As a sixteen-year-old, Tessa Cartwright was found in a Texas field, barely alive amid a scattering of bones, with only fragments of memory as to how she got there. Ever since, the press has pursued her as the lone surviving “Black-Eyed Susan,” the nickname given to the murder victims because of the yellow carpet of wildflowers that flourished above their shared grave. Tessa’s testimony about those tragic hours put a man on death row.
Now, almost two decades later, Tessa is an artist and single mother. In the desolate cold of February, she is shocked to discover a freshly planted patch of black-eyed susans—a summertime bloom—just outside her bedroom window. Terrified at the implications—that she sent the wrong man to prison and the real killer remains at large—Tessa turns to the lawyers working to exonerate the man awaiting execution.
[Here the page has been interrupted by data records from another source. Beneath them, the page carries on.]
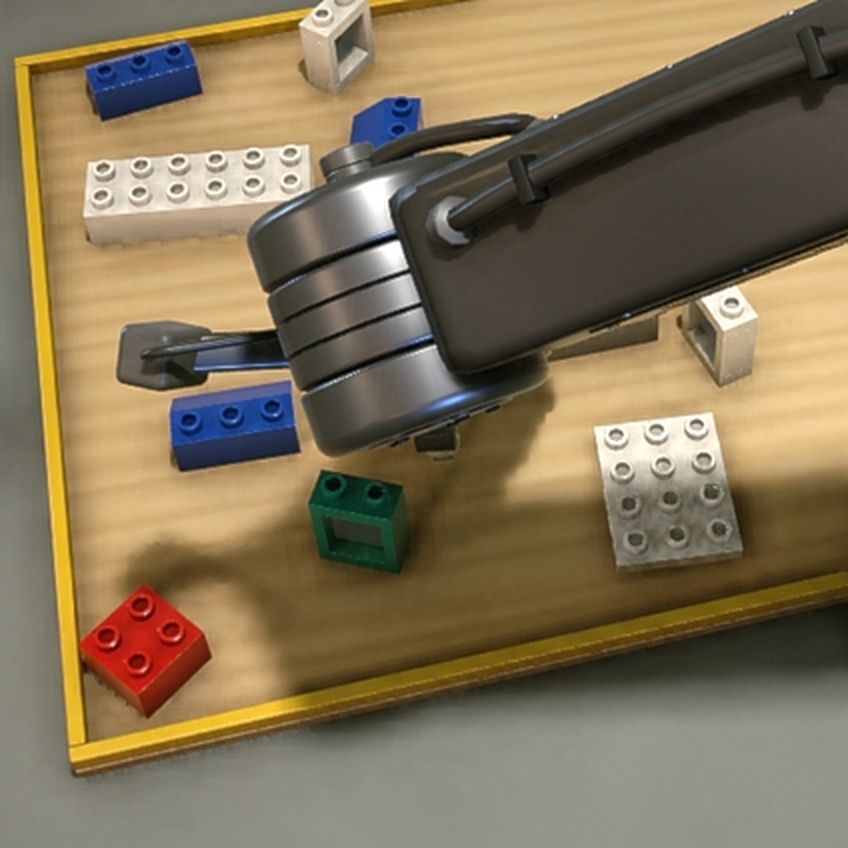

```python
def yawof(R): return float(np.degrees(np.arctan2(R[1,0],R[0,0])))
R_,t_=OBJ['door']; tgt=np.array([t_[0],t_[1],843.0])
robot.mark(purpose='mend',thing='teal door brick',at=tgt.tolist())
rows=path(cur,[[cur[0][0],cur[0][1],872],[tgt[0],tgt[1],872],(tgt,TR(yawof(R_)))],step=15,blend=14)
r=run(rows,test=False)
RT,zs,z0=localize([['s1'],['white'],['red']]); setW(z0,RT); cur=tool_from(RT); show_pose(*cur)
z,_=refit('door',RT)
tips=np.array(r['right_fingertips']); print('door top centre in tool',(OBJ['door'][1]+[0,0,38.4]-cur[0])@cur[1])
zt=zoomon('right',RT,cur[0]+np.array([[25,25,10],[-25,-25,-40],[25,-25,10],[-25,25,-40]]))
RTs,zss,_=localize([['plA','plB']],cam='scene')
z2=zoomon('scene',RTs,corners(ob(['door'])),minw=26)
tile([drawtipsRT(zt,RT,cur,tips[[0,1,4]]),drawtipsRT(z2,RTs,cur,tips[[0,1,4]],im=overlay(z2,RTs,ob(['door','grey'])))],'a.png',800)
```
But the flowers alone are not proof enough, and the forensic investigation of the still-unidentified bones is progressing too slowly. An innocent life hangs in the balance. The legal team appeals to Tessa to undergo hypnosis to retrieve lost memories—and to share the drawings she produced as part of an experimental therapy shortly after her rescue.
What they don’t know is that Tessa and the scared, fragile girl she was have built a fortress of secrets. As the clock ticks toward the execution, Tessa fears for her sanity, but even more for the safety of her teenaged daughter. Is a serial killer still roaming free, taunting Tessa with a trail of clues? She has no choice but to confront old ghosts and lingering nightmares to finally discover what really happened that night.
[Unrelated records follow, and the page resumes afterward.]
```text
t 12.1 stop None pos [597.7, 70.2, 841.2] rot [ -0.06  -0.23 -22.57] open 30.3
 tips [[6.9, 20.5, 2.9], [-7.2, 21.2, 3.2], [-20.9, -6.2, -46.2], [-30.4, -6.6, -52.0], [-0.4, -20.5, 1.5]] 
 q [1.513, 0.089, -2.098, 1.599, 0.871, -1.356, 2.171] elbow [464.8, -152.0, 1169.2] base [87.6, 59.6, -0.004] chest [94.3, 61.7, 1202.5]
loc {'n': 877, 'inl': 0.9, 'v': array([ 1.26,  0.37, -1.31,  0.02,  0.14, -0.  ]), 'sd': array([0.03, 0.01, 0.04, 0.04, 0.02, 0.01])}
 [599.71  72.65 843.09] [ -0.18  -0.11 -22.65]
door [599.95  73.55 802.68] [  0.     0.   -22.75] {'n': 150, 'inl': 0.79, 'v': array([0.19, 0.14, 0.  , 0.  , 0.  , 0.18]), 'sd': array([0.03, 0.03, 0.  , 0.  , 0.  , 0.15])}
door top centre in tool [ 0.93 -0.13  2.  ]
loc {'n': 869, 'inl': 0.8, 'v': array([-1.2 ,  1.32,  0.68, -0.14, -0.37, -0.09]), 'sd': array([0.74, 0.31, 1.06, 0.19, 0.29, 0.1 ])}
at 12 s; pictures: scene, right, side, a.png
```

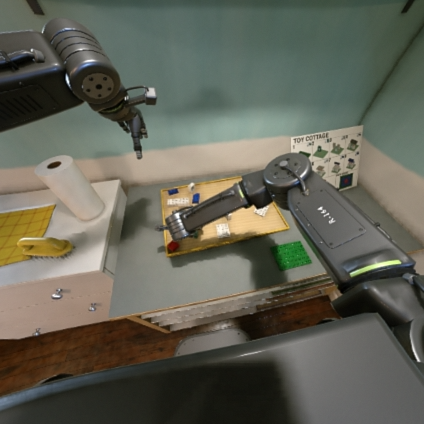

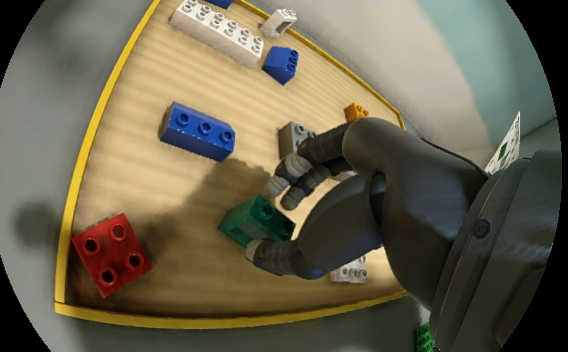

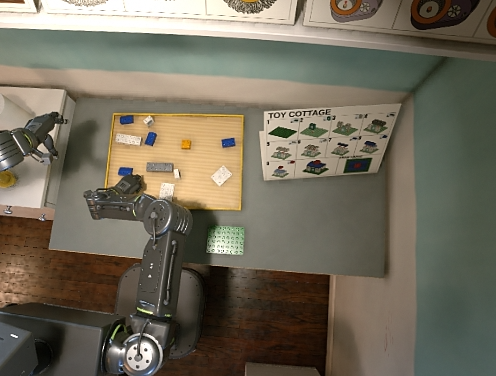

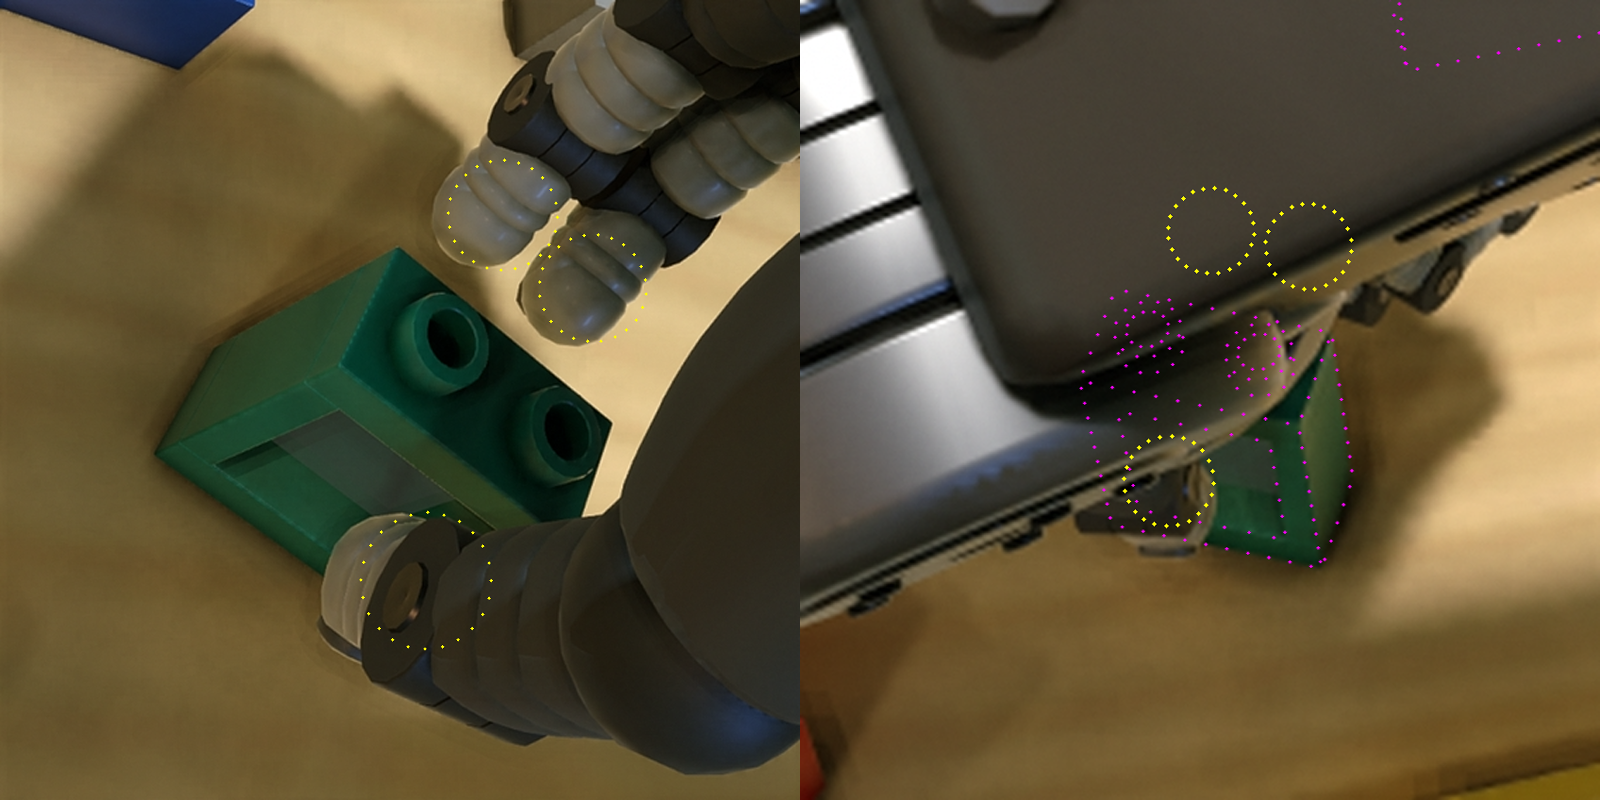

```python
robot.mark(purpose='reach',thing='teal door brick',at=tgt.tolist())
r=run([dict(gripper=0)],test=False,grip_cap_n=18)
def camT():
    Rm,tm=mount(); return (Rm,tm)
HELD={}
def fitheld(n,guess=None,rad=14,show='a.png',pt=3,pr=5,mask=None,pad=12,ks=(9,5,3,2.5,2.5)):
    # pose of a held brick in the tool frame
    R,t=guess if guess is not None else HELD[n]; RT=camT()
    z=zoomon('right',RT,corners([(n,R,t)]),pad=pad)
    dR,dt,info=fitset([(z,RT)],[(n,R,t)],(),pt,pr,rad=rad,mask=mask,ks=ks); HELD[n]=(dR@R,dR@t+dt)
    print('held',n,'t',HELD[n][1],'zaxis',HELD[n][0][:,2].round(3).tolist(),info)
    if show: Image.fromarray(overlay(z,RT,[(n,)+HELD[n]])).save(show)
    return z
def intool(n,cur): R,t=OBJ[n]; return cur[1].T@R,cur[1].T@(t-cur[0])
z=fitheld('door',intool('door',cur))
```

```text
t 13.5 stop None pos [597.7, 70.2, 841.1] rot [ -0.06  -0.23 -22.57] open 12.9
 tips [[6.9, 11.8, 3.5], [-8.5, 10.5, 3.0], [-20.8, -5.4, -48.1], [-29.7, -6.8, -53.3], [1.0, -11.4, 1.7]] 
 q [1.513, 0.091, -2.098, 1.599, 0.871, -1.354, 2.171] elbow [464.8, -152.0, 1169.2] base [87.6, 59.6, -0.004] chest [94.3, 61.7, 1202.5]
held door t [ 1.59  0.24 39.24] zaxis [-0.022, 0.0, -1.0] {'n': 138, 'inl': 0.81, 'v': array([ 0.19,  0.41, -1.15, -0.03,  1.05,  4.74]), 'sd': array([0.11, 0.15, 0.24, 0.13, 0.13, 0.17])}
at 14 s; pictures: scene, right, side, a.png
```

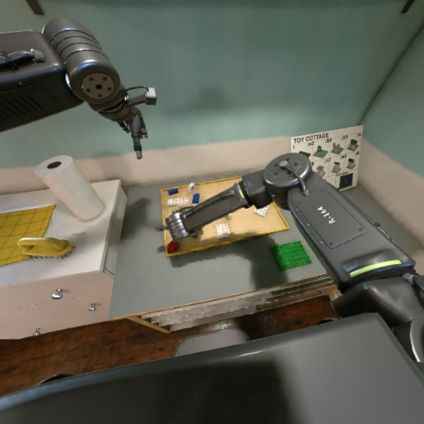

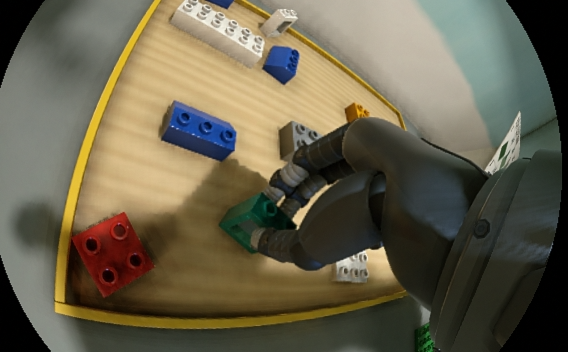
Shocking, intense, and utterly original, Black-Eyed Susans is a dazzling psychological thriller, seamlessly weaving past and present in a searing tale of a young woman whose harrowing memories remain in a field of flowers—as a killer makes a chilling return to his garden.
And so my crime (reading) spree continues with Black-Eyed Susans, which was all over my Goodreads feed at earlier this year. It was an entertaining read, and there’s no doubt the author has a very easy, approachable style. However, I found the back and forth from the past to present in alternate chapters quite jarring, because you’d be in the middle of the action or a cliffhanger and then suddenly have to put on the brakes – incredibly frustrating!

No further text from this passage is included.